From where individual investors and employees sit, the size of executives’ compensation can seem exorbitant.

They may question how a company can justify hundreds of thousands or millions in executive pay when so many people seem to be going without or facing cutbacks.

Chris Crawford has heard the anger.

He’s executive director of Houstonbased Longnecker & Associates, which provides executive compensation consulting services to public and private companies.

“My response is there are only so many Michael Jordans of the corporate world. And at the end of the day, yes, there’s a disparity between what the lowest-paid employee in the corporation and the highest-paid employee receives. There is always going to be a pretty big gap; it’s shrunk somewhat over the year.

Executives who are growing company value and creating or maintaining jobs during the recession are invaluable, and they are relatively rare, Crawford said.

Companies look at several factors when determining executive pay, but the three largest components of compensation are base salary, annual incentives and long-term incentives.

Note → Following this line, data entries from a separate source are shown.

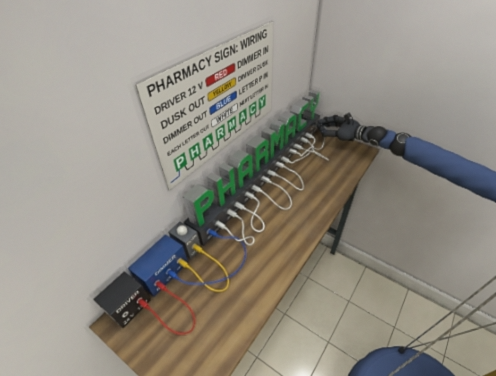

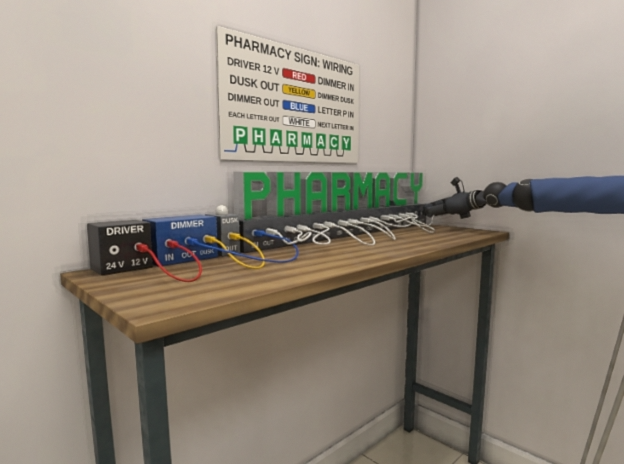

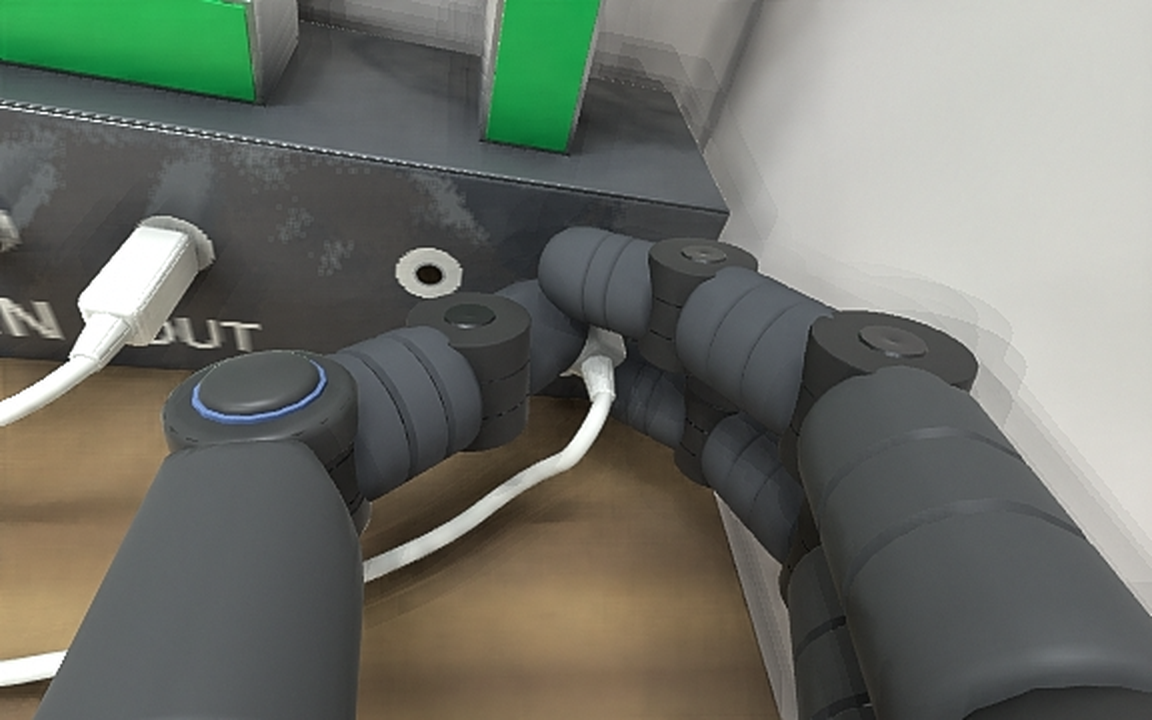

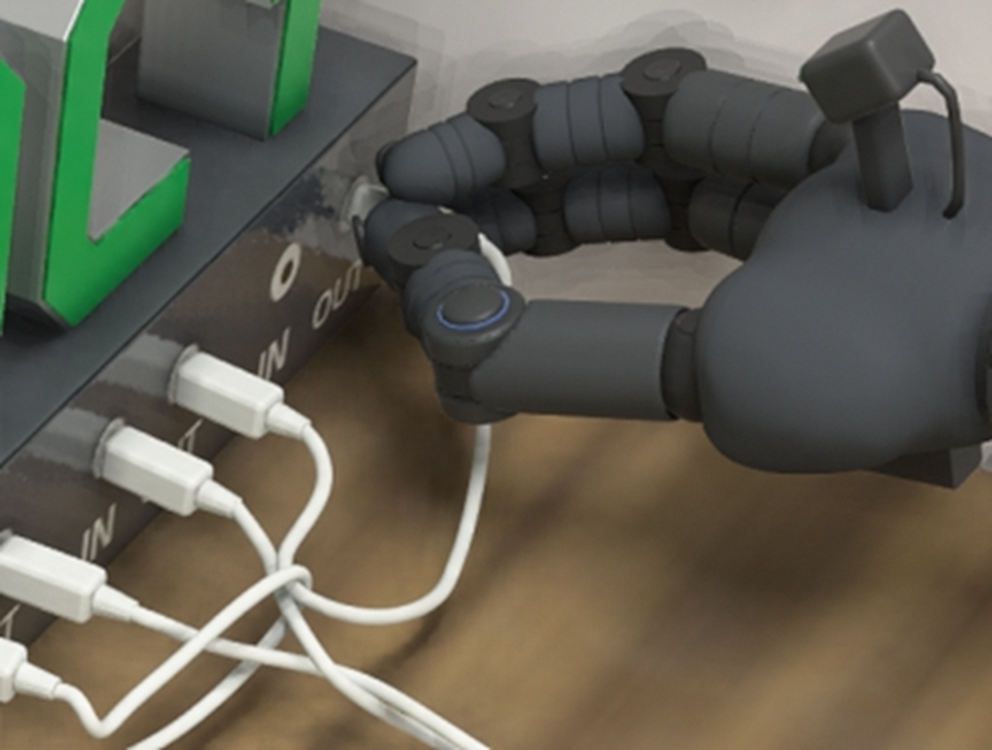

Base salary is largely market driven.

Boards primarily look at what the market is paying for a similar position at companies of similar size and operations.

For 2009, a majority of companies have no increases, while some may apply about a 3 percent base salary increase, Crawford said.

Sectors in which companies may see increases this year are health care and technology. The majority of energy companies, in contrast, have not increased the base salaries of their executives for 2009, Crawford said, and a few have cut salaries.

Annual incentives, which are another piece of an executive’s overall compensation, are based on the last year’s performance and targeted goals for the coming year.

From January to October 2008, “life looked pretty darn good” before the fourth-quarter crash, Crawford said.

This created a mixed bag of company performance.

Compensation committees often are put in a tough position because their formula for deciding executives’ annual incentives says one thing while the real world has been much harsher, Crawford said. Committees generally must stick to the formula as much as possible, he said.

A targeted payout based on 2009 goals is “one of those sticky situations” as companies try to set realistic goals, the consultant said.

Most companies are looking at giving less incentive pay this year than last. Boards are trying to provide meaningful but achievable annual incentives to their executives, “but it’s not a gimme, and at the end of the day, they (CEOs) are having to work to get it,” he said.

Long-term incentives are the hardest part of the compensation equation as companies struggle with how to award restricted stock to executives after a stock price has dropped 40 percent to 60 percent in six months, Crawford said.

Many companies provide restricted stock as a way to retain valuable employees.

When the restricted shares were granted at the beginning of 2008, they were based on a 52-week high stock price. Those stocks are worth much less than what appears on the proxy.

“It’s not like they’re going down and buying a car with that paper statement,” Crawford said.